What is inflation?

Inflation is an increase in the general price level that means you can buy fewer goods and services for the same amount of money. Money thus declines in value. For example, this means that the price of the same basket of goods from a shop rises over time.

If prices of some individual goods or services rise, this is not inflation. Prices of individual goods and services can rise because, for instance, it is more difficult to get hold of them. For instance, the price of oil may rise as oil reserves diminish. Such price increases are usually called relative price increases and are thus not inflation. For inflation to exist there should be an increase in the general price level, that is, prices in general should rise. And if one is to call it inflation, the price increase should be lasting. If, for instance, the government raises VAT, this has a one-off effect on the general price level, but does not lead to prices continuing to rise.

How does inflation arise?

There are many reasons why inflation arises.

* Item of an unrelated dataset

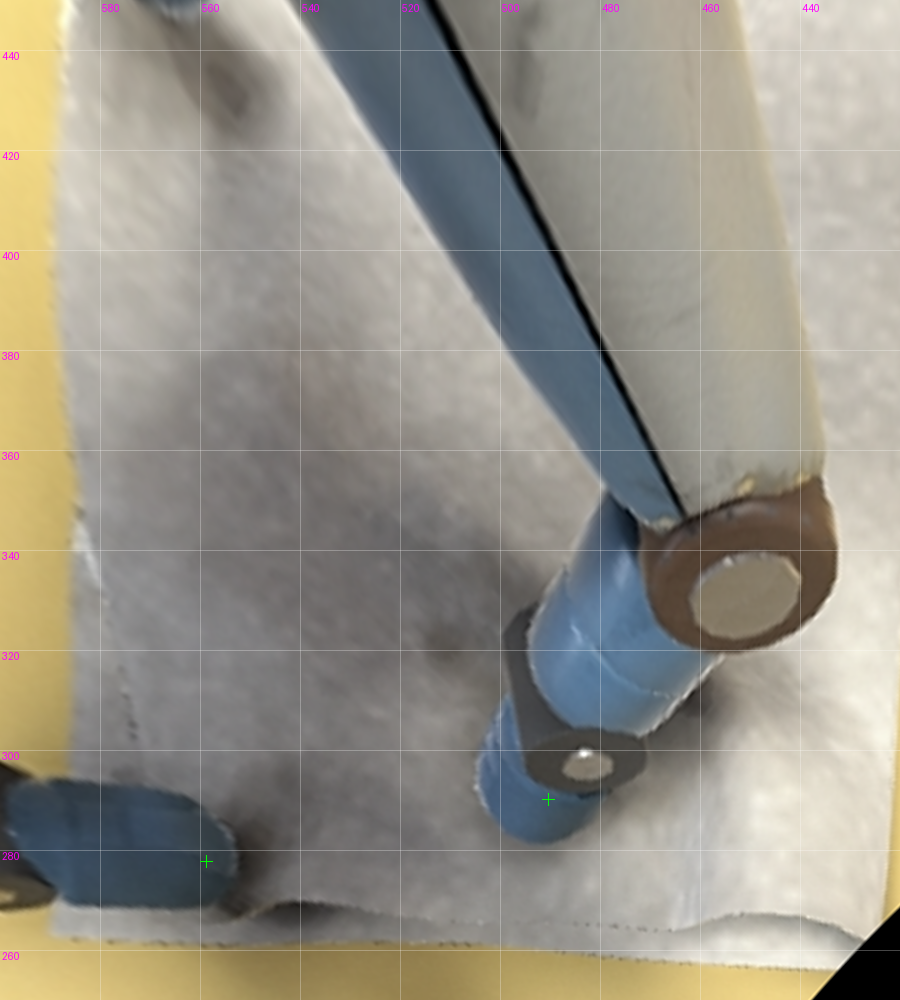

  • If a central bank supplies too much money, prices rise and the value of money is undermined. The most well-known examples of periods of very high inflation, so-called hyperinflation, were also characterised by a drop in the value of money due to central banks printing excessive quantities of banknotes.
  • Large demand – people want to buy more goods and services than the companies are able to produce.
  • If the costs of producing goods and services increase, companies may need to raise their prices in compensation for rising production costs. This may be because wages have risen or because oil has become more expensive.
  • Expectations – if companies and households believe that prices will increase, the employees can demand higher wages in compensation, which companies may in turn compensate for by raising their prices. This means that by expecting inflation, one has created inflation. This may lead to the economy getting into an upward spiral of rising wages and prices that may be difficult to halt.